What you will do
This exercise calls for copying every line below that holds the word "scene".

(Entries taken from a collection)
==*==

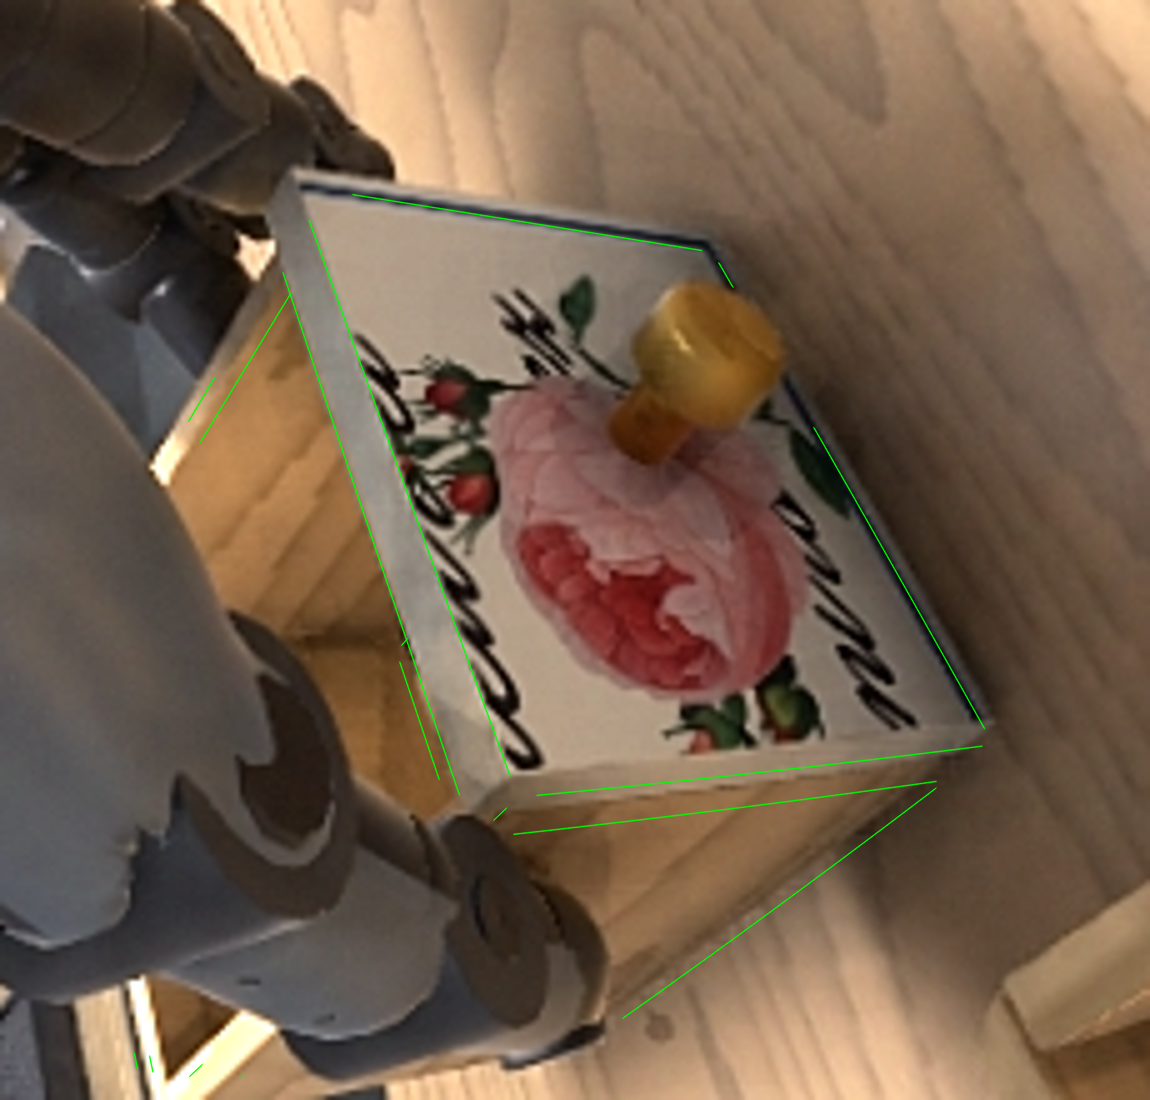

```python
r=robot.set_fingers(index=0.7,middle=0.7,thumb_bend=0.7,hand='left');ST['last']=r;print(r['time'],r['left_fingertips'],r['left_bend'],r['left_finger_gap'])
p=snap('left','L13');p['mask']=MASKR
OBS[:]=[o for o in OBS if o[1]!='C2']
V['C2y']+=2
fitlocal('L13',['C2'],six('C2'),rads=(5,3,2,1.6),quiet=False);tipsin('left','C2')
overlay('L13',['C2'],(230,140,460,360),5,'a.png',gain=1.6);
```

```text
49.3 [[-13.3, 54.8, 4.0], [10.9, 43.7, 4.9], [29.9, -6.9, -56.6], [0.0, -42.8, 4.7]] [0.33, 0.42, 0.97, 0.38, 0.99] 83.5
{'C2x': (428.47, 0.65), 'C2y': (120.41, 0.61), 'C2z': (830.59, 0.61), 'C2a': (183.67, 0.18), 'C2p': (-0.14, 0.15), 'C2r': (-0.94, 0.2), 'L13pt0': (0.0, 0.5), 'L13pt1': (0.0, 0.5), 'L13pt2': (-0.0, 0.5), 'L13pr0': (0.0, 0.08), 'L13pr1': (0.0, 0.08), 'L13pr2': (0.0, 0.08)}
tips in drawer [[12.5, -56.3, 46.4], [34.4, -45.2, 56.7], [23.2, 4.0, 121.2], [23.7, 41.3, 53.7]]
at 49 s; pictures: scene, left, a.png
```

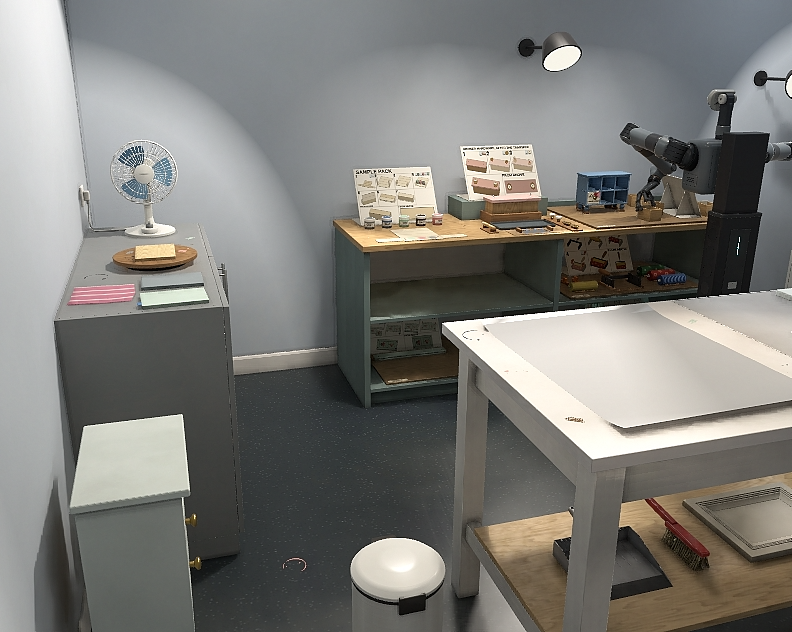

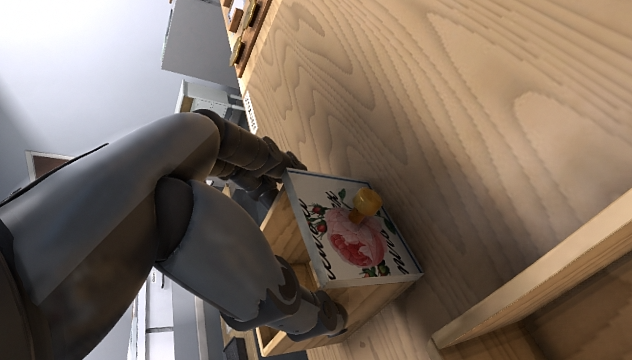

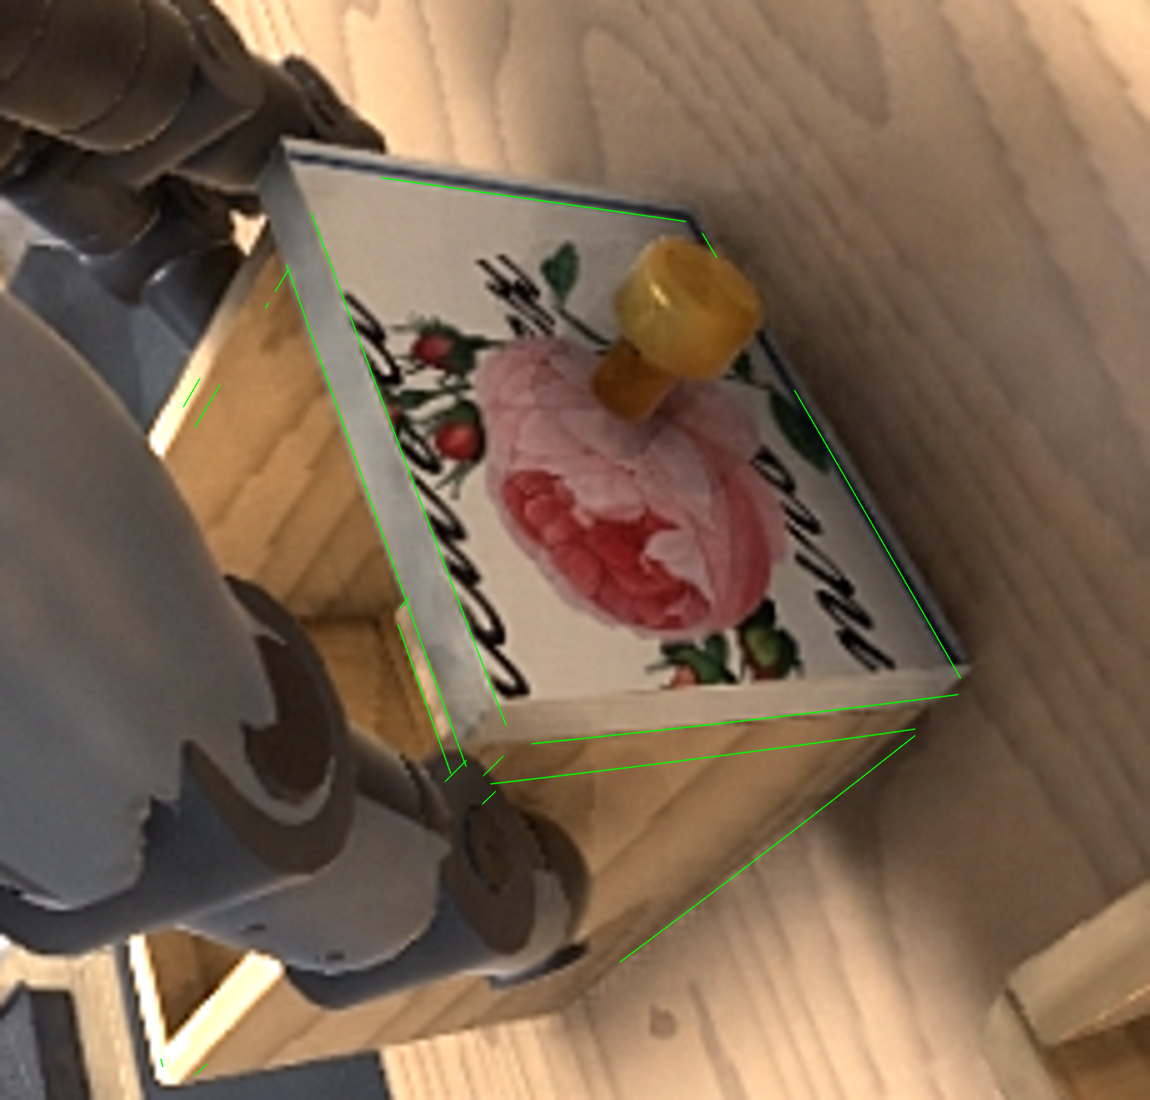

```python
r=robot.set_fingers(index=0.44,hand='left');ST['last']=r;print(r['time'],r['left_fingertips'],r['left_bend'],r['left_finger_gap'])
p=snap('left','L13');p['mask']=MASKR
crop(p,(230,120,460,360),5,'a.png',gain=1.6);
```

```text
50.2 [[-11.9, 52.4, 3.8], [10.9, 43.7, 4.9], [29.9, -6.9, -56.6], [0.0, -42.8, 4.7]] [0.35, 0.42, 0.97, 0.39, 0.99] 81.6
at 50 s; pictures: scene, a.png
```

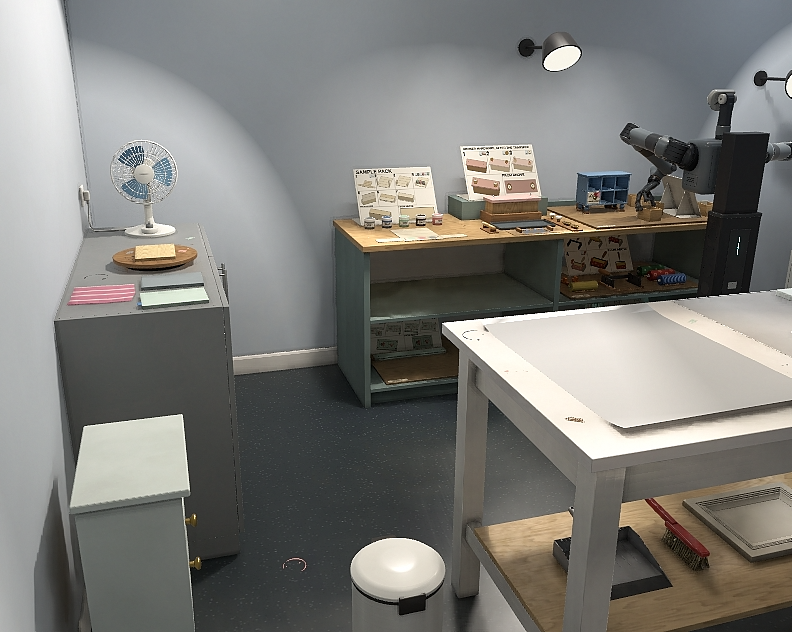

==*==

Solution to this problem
at 49 s; pictures: scene, left, a.png
at 50 s; pictures: scene, a.png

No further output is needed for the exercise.